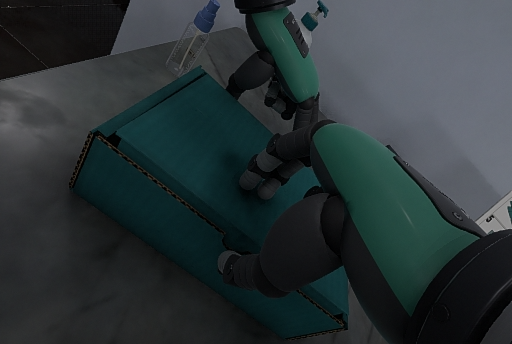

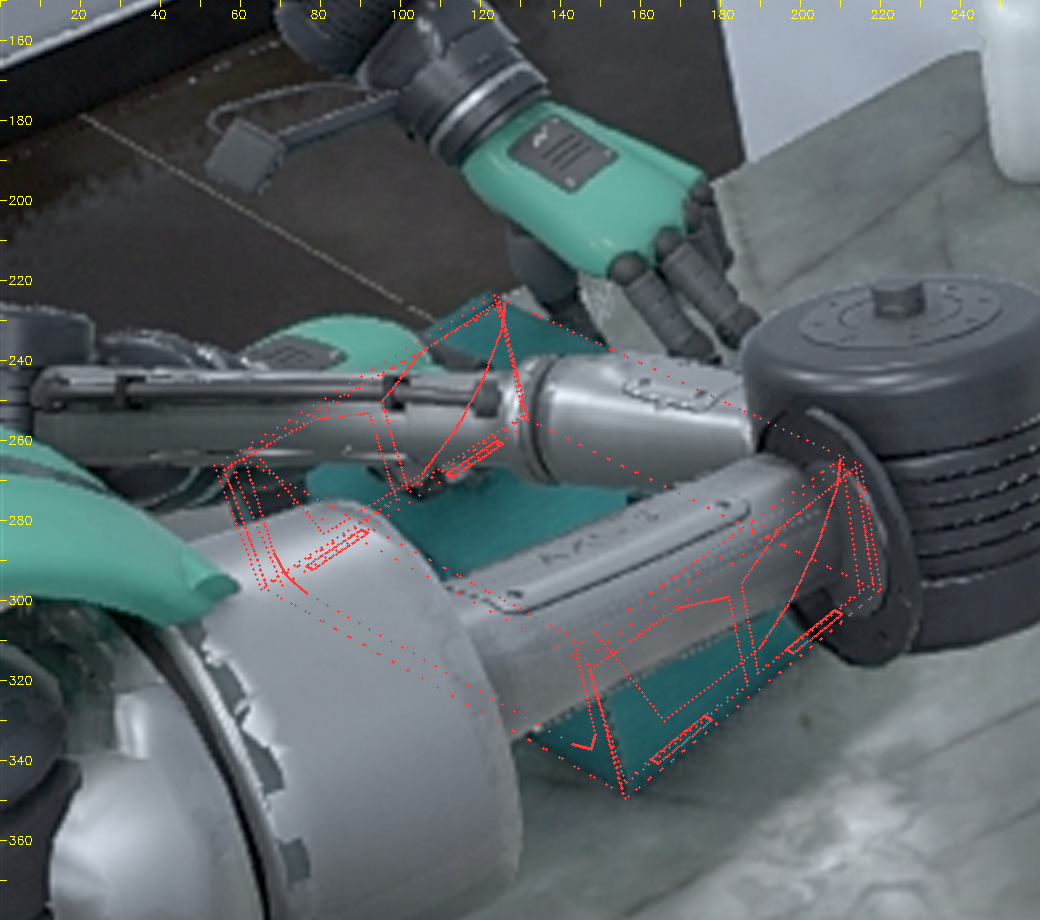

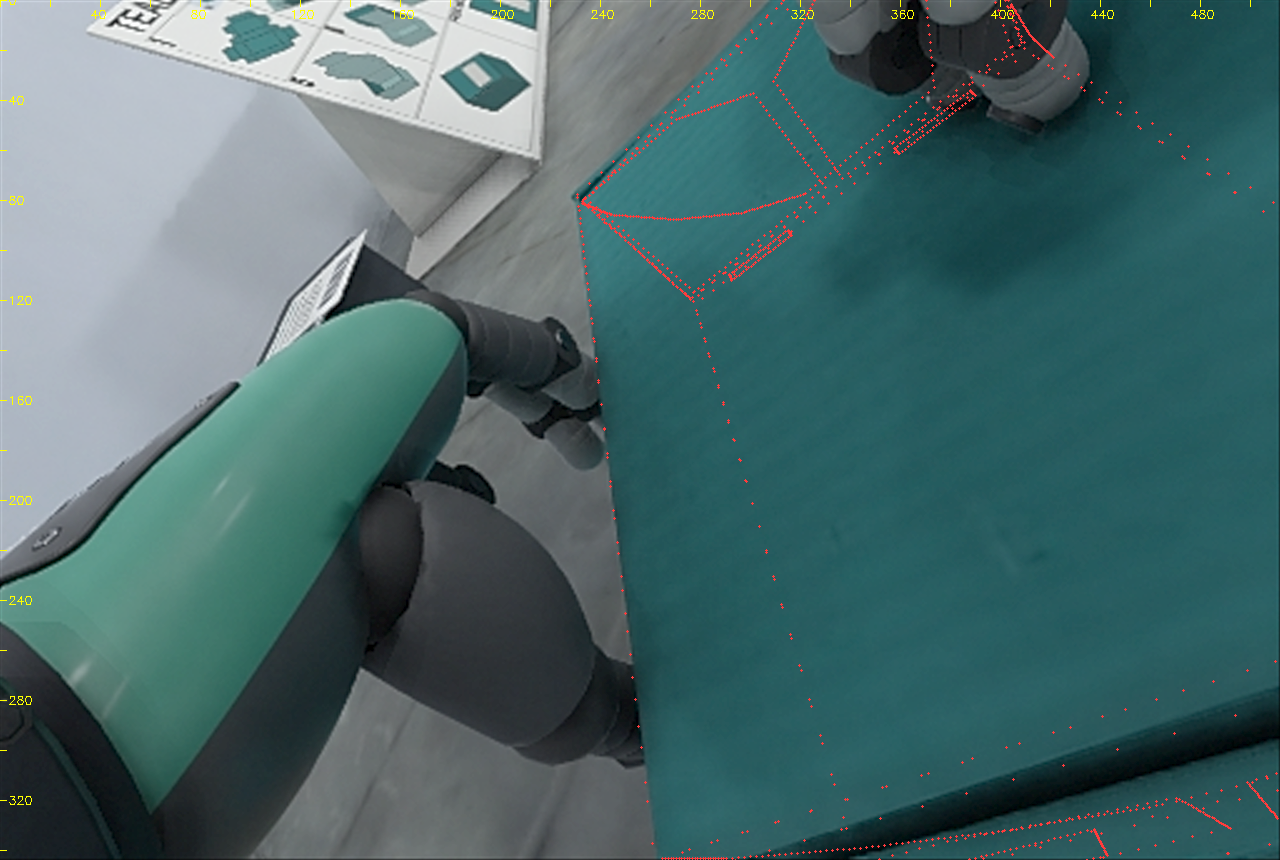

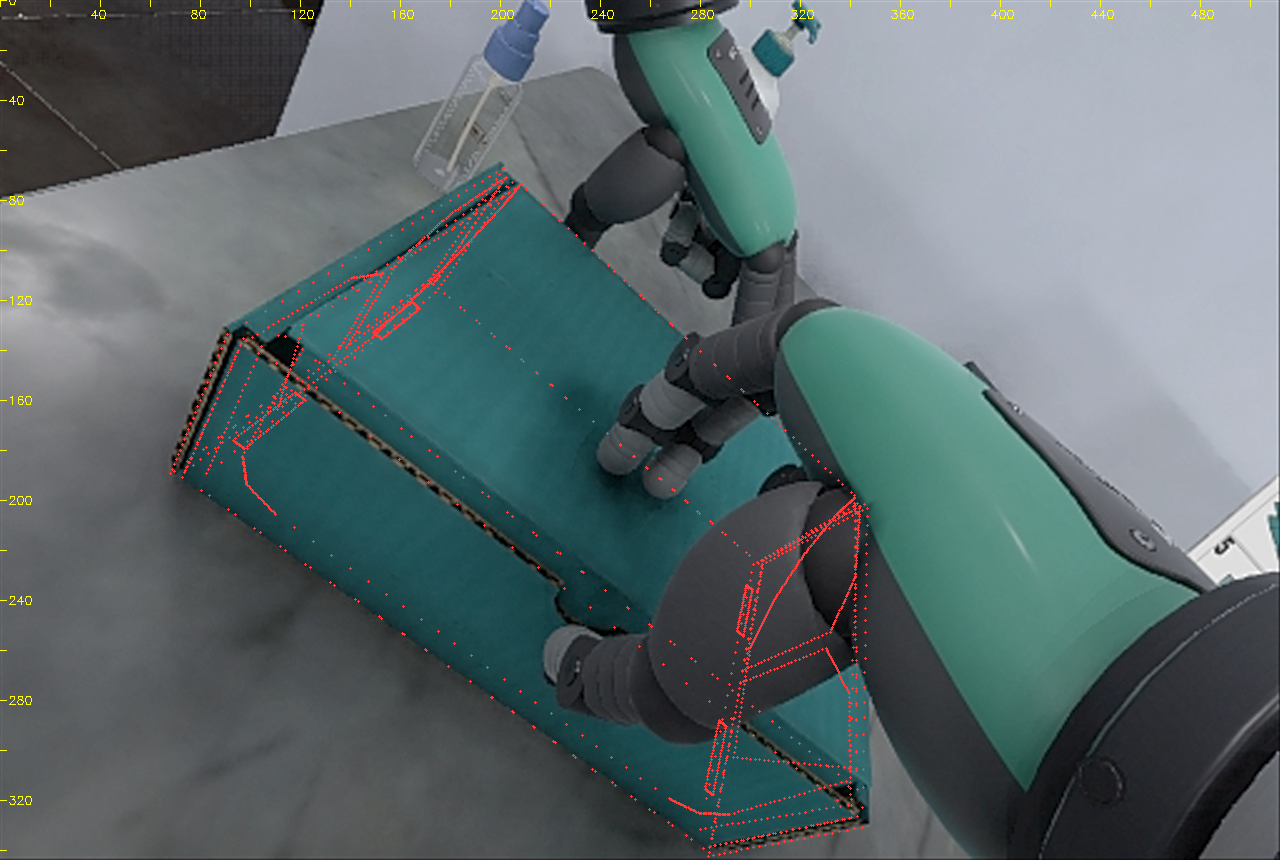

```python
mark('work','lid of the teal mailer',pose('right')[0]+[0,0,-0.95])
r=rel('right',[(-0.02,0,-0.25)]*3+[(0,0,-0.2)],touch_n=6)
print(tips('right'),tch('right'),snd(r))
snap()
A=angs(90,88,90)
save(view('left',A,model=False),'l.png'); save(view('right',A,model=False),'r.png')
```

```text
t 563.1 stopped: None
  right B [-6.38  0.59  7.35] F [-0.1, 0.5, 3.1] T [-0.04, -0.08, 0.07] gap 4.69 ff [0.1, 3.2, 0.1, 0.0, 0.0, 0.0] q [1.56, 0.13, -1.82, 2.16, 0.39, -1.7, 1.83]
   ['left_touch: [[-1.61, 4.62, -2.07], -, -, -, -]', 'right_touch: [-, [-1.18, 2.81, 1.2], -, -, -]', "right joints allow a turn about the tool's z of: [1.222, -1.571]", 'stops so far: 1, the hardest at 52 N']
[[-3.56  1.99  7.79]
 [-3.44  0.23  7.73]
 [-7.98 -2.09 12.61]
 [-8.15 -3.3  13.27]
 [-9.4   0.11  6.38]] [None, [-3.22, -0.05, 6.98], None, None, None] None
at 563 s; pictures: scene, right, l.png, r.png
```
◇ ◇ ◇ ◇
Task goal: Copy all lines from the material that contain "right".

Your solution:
mark('work','lid of the teal mailer',pose('right')[0]+[0,0,-0.95])
r=rel('right',[(-0.02,0,-0.25)]*3+[(0,0,-0.2)],touch_n=6)
print(tips('right'),tch('right'),snd(r))
save(view('left',A,model=False),'l.png'); save(view('right',A,model=False),'r.png')
  right B [-6.38  0.59  7.35] F [-0.1, 0.5, 3.1] T [-0.04, -0.08, 0.07] gap 4.69 ff [0.1, 3.2, 0.1, 0.0, 0.0, 0.0] q [1.56, 0.13, -1.82, 2.16, 0.39, -1.7, 1.83]
   ['left_touch: [[-1.61, 4.62, -2.07], -, -, -, -]', 'right_touch: [-, [-1.18, 2.81, 1.2], -, -, -]', "right joints allow a turn about the tool's z of: [1.222, -1.571]", 'stops so far: 1, the hardest at 52 N']
at 563 s; pictures: scene, right, l.png, r.png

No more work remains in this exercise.